This technical report highlights some of the end-to-end design considerations of the FlexPod SM-BC solution. The practitioners are encouraged to reference information available in the various FlexPod CVDs and NVAs for additional FlexPod solution implementation details.

Although the solution was validated by deploying two FlexPod systems based on FlexPod best practices as documented in CVDs, it takes into accounts the requirements for the SM-BC solution. The deployed FlexPod SM-BC solution discussed in this report has been validated for resiliency and fault tolerance during various failure scenarios as well as a simulated site failure scenario.

Solution requirements

The FlexPod SM-BC solution is designed to address the following key requirements:

  • Business continuity for business-critical applications and data services in the event of a complete data center (site) failure

  • Flexible, distributed workload placement with workload mobility across data centers

  • Site affinity where virtual machine data is accessed locally, from the same data center site, during normal operations

  • Quick recovery with zero data loss when a site failure occurs

Solution components

Cisco compute components

The Cisco UCS is an integrated computing infrastructure to provide unified computing resources, unified fabric, and unified management. It enables companies to automate and accelerate deployment of applications, including virtualization and bare-metal workloads. The Cisco UCS supports a wide range of deployment use cases including remote and branch locations, data centers, and hybrid cloud use cases. Depending on the specific solution requirements, the FlexPod Cisco compute implementation can utilize a variety of components at different scales. The following subsections provide additional information on some of the UCS components.
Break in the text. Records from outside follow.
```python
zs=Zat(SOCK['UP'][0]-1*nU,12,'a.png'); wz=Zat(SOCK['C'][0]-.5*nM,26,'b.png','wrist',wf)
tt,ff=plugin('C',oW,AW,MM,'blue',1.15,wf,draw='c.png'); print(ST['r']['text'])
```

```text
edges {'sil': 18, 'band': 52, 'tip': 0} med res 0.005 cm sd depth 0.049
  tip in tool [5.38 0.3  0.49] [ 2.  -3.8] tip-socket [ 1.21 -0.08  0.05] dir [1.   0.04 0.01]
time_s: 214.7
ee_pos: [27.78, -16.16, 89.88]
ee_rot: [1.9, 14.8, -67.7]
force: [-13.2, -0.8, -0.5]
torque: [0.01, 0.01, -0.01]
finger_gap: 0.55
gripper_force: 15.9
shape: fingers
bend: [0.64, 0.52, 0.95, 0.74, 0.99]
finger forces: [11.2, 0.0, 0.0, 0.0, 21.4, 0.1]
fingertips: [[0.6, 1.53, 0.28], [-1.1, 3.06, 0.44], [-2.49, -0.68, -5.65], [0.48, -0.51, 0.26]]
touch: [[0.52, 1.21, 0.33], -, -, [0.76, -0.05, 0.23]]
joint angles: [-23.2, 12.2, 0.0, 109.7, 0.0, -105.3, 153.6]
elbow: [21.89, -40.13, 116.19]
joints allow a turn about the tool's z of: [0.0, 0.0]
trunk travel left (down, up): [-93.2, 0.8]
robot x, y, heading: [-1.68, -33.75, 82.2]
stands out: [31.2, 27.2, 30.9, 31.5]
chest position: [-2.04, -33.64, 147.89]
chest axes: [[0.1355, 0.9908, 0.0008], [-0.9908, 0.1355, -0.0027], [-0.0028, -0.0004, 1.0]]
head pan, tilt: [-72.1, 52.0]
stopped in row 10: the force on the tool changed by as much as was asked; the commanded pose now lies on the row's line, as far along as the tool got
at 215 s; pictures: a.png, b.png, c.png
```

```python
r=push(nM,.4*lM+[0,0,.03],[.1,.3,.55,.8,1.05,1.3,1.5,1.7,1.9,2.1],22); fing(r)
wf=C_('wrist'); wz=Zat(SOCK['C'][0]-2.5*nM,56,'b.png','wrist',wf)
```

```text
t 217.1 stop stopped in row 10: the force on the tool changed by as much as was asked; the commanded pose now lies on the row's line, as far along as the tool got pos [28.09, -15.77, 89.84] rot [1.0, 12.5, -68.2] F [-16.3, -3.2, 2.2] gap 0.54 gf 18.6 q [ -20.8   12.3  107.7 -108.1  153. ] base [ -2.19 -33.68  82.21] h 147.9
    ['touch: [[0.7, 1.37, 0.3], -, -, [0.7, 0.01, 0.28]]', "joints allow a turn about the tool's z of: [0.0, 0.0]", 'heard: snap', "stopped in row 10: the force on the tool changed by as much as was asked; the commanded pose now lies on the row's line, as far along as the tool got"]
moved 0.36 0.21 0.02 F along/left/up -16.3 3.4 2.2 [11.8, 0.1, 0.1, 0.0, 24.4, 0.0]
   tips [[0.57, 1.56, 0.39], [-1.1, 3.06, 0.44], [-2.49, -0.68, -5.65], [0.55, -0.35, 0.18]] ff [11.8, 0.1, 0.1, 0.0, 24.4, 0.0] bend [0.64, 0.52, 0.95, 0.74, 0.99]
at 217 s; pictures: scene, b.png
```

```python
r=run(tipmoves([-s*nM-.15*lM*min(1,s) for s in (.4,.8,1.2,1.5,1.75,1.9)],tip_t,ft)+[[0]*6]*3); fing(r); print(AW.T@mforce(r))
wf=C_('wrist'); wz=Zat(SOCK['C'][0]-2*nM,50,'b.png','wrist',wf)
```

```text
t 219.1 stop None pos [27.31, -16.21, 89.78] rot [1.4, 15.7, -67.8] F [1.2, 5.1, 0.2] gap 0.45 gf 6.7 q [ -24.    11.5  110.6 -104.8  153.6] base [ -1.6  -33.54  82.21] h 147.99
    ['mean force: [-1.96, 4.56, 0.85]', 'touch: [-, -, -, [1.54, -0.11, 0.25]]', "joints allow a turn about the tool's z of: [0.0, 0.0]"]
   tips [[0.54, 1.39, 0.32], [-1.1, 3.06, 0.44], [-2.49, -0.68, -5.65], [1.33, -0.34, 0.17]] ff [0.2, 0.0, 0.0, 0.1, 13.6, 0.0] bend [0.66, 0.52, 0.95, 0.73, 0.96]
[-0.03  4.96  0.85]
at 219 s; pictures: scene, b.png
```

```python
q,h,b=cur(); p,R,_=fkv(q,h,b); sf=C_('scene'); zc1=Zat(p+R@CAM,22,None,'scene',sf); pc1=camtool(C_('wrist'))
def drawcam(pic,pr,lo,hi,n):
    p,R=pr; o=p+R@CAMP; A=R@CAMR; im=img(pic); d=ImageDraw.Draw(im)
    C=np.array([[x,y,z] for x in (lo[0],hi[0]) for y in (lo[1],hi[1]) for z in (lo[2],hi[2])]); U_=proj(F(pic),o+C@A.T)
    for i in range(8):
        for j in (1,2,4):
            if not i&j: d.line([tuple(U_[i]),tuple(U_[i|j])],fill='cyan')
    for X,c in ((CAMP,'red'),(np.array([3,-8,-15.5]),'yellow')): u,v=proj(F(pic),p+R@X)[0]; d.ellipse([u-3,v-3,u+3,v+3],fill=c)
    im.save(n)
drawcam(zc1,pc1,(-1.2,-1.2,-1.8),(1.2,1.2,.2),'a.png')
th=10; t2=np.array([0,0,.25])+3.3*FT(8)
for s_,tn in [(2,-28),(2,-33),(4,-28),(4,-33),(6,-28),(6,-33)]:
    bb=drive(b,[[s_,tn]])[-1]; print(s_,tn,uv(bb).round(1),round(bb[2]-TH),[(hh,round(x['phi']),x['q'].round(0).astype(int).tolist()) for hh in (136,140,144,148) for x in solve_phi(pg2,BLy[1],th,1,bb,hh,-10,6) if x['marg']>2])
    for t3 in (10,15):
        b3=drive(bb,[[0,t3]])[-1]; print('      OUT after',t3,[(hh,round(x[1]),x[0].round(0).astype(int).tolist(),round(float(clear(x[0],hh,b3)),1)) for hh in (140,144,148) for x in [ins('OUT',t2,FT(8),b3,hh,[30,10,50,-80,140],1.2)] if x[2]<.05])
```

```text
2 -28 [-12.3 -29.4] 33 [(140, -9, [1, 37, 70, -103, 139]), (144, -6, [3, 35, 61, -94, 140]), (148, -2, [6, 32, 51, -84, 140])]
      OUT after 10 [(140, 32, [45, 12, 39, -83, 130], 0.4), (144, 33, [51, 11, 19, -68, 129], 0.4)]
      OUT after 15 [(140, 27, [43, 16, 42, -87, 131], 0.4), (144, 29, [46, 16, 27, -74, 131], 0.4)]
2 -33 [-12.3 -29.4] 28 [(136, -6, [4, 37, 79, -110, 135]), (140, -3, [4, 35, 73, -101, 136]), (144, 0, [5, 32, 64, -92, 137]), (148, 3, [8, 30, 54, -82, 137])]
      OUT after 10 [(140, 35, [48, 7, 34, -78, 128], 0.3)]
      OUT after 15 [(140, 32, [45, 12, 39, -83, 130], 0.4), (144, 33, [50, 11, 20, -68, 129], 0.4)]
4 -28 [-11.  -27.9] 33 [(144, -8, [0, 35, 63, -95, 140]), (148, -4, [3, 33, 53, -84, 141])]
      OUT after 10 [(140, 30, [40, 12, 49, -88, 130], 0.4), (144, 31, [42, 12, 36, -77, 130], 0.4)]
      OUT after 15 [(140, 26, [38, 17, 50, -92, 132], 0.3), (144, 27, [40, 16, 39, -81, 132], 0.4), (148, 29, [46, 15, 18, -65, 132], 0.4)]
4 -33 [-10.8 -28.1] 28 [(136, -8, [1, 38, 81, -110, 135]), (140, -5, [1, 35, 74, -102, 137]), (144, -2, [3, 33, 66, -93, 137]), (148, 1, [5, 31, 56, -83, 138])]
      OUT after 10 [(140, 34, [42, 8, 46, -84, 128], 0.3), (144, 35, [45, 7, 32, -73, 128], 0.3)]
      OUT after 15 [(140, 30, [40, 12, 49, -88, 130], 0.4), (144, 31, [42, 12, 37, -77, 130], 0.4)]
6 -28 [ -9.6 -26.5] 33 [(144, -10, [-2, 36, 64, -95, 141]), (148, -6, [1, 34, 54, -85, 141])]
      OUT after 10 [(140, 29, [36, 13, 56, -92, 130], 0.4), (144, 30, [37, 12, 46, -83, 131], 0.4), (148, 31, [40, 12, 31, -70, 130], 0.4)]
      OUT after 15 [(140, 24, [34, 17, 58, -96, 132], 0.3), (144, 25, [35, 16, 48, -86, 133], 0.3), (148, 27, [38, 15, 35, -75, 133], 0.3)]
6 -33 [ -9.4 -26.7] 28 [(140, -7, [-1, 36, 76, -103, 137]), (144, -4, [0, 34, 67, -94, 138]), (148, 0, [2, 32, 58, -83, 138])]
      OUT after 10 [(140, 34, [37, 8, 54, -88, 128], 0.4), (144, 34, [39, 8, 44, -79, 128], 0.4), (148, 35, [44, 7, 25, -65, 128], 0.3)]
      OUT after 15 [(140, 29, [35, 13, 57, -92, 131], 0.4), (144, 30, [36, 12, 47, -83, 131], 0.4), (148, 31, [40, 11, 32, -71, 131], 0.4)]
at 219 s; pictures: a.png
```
UCS server and compute node

The following figure shows some examples of the UCS server components, including UCS C- Series rack servers, UCS 5108 chassis with B-Series blade servers, and the new UCS X9508 chassis with X-Series compute nodes. The Cisco UCS C-Series rack servers are available in one and two rack-unit (RU) form factor, Intel and AMD CPU based models, and with various CPU speeds and cores, memory, and I/O options. The Cisco UCS B-Series blade servers and the new X-Series compute nodes are also available with various CPU, memory, and I/O options, and they are all supported in the FlexPod architecture to meet the diverse business requirements.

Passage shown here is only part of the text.